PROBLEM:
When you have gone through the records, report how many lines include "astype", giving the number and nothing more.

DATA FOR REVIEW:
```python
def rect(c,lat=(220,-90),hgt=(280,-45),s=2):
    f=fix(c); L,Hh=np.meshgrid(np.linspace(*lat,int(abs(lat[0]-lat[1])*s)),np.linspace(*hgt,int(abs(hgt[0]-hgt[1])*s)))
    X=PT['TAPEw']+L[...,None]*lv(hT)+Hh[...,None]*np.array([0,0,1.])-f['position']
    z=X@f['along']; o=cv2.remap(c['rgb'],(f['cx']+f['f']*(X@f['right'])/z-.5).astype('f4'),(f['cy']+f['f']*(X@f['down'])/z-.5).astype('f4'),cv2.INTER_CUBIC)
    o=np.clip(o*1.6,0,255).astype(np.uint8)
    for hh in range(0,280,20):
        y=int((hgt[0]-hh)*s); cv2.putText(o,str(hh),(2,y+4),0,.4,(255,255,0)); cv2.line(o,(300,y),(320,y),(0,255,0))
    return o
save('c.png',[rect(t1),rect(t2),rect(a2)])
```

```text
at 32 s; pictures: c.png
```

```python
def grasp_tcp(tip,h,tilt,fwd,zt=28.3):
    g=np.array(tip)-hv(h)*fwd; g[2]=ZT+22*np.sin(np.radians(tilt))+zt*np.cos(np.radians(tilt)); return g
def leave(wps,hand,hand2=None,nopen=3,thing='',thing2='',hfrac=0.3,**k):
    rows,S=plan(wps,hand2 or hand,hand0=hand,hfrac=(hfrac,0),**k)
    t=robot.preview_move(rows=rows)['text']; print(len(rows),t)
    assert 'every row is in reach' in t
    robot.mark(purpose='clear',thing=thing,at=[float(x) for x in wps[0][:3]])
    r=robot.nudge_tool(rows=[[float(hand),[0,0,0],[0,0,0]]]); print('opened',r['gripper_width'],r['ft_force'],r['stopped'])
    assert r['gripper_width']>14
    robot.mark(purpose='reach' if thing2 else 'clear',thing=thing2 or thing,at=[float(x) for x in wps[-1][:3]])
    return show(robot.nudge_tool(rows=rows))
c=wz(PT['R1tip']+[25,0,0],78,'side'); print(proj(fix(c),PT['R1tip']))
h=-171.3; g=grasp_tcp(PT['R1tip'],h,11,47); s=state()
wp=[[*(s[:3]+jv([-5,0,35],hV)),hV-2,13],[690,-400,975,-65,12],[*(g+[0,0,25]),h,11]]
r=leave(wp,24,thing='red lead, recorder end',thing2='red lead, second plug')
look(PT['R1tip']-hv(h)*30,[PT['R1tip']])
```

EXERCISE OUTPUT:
2